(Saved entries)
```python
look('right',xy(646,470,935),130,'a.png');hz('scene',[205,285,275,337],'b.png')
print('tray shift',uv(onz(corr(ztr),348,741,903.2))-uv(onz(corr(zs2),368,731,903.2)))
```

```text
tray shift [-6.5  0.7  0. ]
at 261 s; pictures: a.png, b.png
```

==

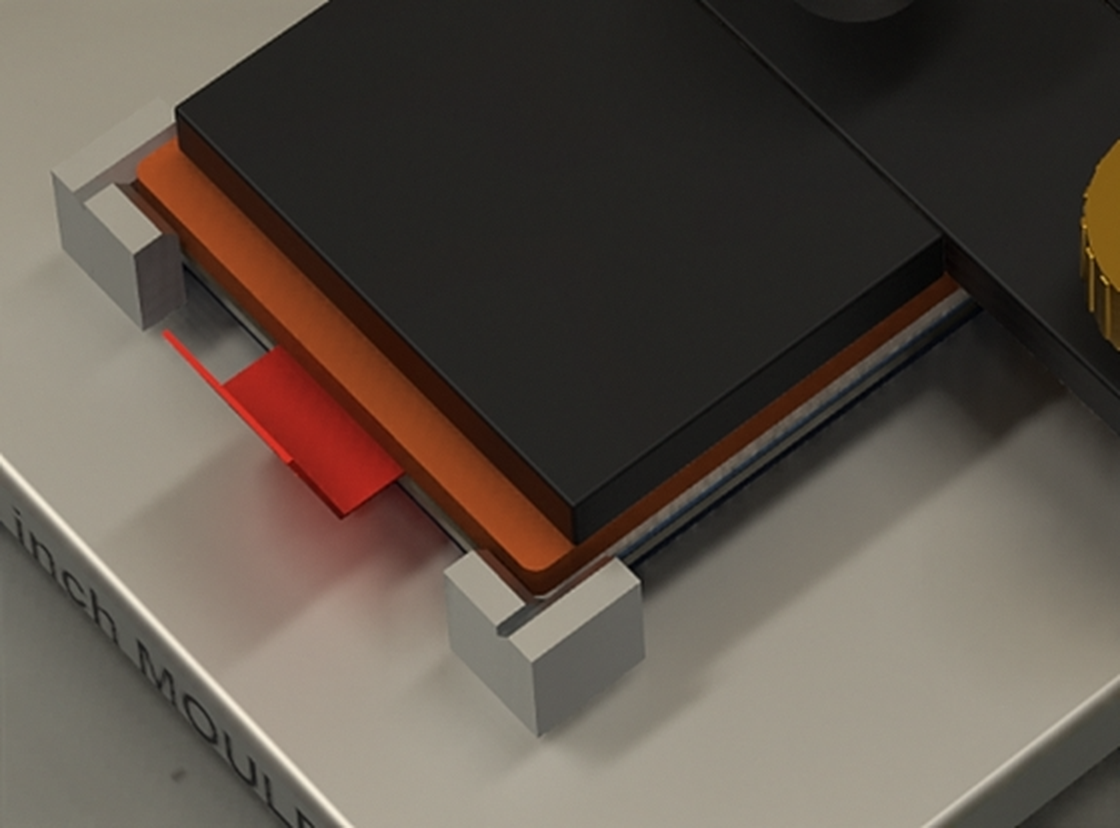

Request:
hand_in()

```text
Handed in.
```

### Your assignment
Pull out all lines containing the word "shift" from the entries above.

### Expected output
print('tray shift',uv(onz(corr(ztr),348,741,903.2))-uv(onz(corr(zs2),368,731,903.2)))
tray shift [-6.5  0.7  0. ]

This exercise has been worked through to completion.